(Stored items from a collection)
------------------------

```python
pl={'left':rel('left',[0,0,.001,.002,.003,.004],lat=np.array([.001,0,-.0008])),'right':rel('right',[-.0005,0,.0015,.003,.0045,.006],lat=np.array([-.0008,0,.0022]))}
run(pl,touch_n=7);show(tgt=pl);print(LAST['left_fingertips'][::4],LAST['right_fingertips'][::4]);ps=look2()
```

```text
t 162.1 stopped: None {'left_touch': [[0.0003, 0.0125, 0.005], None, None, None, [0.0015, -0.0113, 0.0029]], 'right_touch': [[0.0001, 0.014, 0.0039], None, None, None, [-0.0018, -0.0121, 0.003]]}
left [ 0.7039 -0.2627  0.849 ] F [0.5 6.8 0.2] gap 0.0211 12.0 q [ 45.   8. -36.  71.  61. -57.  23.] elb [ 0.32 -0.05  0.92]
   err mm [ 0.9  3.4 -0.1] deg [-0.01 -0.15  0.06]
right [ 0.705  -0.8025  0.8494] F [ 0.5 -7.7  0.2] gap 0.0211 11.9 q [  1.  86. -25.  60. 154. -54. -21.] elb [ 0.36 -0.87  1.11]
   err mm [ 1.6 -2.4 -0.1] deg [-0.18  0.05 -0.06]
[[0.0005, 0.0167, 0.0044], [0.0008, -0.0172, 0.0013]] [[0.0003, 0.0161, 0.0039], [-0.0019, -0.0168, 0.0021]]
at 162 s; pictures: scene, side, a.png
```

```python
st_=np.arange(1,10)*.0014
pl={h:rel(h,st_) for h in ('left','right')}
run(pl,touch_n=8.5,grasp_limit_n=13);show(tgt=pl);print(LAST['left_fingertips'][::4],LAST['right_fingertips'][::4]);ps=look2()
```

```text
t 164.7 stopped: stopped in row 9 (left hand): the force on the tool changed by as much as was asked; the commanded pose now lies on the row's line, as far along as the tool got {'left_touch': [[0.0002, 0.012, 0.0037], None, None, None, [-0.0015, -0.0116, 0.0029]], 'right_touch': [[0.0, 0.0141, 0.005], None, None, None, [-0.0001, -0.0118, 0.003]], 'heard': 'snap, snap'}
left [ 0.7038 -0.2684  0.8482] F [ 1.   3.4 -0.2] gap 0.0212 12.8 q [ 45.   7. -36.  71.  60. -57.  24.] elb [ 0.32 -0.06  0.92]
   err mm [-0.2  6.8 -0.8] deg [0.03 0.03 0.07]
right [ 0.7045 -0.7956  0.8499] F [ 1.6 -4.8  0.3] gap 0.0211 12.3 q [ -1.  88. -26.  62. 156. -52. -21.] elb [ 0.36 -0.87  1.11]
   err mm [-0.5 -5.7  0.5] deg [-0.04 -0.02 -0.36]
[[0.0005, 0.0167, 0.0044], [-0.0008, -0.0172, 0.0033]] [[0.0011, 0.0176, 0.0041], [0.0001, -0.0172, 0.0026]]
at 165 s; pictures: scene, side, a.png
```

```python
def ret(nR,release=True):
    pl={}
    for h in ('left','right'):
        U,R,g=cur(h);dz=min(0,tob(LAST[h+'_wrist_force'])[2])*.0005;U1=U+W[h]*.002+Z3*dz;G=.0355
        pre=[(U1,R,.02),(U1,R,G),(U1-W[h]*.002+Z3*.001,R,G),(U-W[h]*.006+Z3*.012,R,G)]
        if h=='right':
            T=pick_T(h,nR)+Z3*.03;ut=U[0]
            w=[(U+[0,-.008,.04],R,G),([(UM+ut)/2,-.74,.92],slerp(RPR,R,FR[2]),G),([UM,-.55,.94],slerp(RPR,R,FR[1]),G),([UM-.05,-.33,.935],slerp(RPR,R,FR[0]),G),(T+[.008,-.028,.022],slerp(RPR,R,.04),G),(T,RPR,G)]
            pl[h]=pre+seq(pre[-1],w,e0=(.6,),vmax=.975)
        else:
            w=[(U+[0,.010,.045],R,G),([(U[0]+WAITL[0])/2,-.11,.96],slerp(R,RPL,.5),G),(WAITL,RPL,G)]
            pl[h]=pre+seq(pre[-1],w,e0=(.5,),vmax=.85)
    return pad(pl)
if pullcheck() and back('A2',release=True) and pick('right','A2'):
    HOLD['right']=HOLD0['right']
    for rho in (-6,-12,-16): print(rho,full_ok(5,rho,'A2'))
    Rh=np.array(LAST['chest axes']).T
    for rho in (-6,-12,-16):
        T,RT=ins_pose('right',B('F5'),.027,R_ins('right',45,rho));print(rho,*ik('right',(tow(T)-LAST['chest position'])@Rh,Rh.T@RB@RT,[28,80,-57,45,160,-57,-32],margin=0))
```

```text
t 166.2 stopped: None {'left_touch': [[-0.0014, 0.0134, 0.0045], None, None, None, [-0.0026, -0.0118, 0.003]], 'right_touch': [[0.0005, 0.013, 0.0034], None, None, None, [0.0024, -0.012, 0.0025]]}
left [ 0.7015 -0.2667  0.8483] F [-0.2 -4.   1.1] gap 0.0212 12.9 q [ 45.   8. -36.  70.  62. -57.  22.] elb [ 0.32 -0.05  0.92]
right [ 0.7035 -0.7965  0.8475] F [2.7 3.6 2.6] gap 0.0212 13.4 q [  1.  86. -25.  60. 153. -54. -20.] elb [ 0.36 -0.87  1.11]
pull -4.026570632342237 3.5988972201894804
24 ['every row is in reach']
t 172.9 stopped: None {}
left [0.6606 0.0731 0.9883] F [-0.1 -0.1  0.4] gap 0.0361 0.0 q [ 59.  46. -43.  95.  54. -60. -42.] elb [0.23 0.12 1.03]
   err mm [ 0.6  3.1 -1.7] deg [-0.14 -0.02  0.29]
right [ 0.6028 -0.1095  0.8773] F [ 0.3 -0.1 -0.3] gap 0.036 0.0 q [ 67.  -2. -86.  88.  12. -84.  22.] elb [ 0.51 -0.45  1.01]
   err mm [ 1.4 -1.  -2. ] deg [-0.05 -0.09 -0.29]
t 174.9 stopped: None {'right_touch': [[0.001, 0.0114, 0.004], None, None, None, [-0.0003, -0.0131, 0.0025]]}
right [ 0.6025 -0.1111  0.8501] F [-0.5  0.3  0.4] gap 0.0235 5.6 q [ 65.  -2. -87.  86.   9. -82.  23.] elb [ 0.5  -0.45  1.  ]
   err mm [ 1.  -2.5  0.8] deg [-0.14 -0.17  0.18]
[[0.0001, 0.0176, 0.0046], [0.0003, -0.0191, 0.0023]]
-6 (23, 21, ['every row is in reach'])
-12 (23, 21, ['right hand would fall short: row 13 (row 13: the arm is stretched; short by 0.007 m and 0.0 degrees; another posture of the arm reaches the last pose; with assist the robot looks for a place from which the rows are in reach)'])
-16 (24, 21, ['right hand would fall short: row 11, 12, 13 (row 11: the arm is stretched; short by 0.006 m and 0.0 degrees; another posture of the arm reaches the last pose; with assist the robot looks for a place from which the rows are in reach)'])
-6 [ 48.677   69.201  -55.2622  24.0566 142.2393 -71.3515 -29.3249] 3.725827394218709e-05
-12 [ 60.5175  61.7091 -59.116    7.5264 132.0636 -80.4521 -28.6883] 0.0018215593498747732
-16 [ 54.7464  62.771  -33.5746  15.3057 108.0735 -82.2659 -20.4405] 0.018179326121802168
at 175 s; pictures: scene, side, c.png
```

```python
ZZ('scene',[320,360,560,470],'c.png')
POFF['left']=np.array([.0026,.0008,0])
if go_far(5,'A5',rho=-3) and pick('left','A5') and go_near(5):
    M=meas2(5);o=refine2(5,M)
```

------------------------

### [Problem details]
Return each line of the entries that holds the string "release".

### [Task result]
def ret(nR,release=True):
if pullcheck() and back('A2',release=True) and pick('right','A2'):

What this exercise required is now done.